Here's my biggest gripe in a nutshell. The Fed, whether it's a wholly owned subsidiary of the banking cartel or not, is charged with protecting the banking system. Period/full stop. The banking system is global. Period/full stop. Ergo, one does not even know if the Fed's actions are in the best interest of the United States. Period/full stop. What is to prevent them from sending trillions to Europe, Asia, or any faraway place because bankers got themselves in trouble? Absolutely nothing; they do it relentlessly...We keep hearing that we made money on the bailouts, including from General Motors! That's an OMG/LOL/WTF all rolled into one. The $700 billion TARP was put on display for public consumption. It was designed to be paid back in the light of day. The rest of the money [at least ten times as much] entered the system covertly.

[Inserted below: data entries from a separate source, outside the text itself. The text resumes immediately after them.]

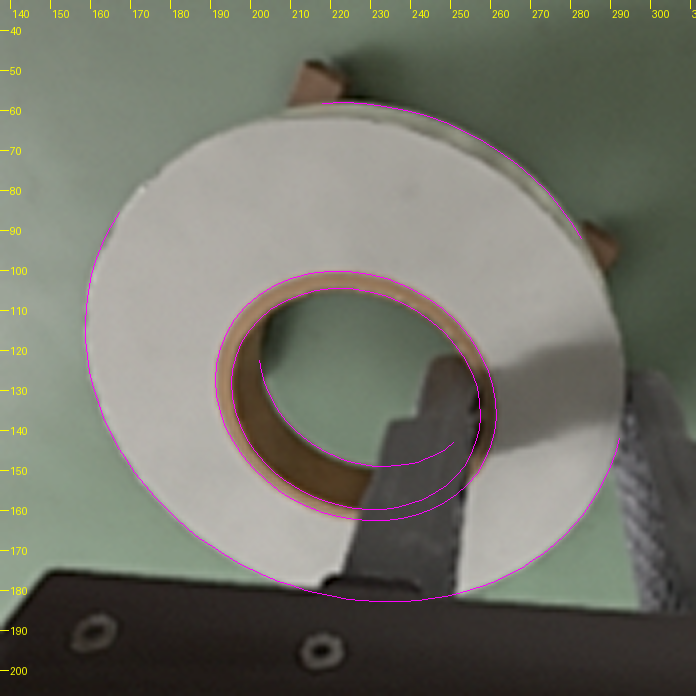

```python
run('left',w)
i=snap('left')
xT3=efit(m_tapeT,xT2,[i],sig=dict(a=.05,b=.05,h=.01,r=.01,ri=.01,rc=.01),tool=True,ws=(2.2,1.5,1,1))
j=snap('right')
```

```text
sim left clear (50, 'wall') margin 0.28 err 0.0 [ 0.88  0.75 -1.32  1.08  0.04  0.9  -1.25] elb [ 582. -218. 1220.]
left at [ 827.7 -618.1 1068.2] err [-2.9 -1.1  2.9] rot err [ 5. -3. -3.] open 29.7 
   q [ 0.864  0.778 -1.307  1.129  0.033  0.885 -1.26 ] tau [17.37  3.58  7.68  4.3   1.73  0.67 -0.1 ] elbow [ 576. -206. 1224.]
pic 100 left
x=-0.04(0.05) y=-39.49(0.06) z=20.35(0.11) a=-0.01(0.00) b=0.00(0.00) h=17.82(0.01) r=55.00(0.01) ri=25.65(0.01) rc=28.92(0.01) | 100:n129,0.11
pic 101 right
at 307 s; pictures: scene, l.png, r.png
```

...and the federal government, which (now you've got it!) does not exist to serve ordinary taxpayers:

Government is a living, breathing organism that exists to perpetuate itself. There is nothing that says evolution must create a pleasing government better suited to individual liberties. History paints an altogether different picture. Possibly the single largest selection pressure is money. It has always bought political favor. When our government was a few percent of GDP and the industrialists were buying favors while building a nation, government had little power to wield. When money commandeers the machinery of a huge government, however, you have a monstrously expensive and intractable problem.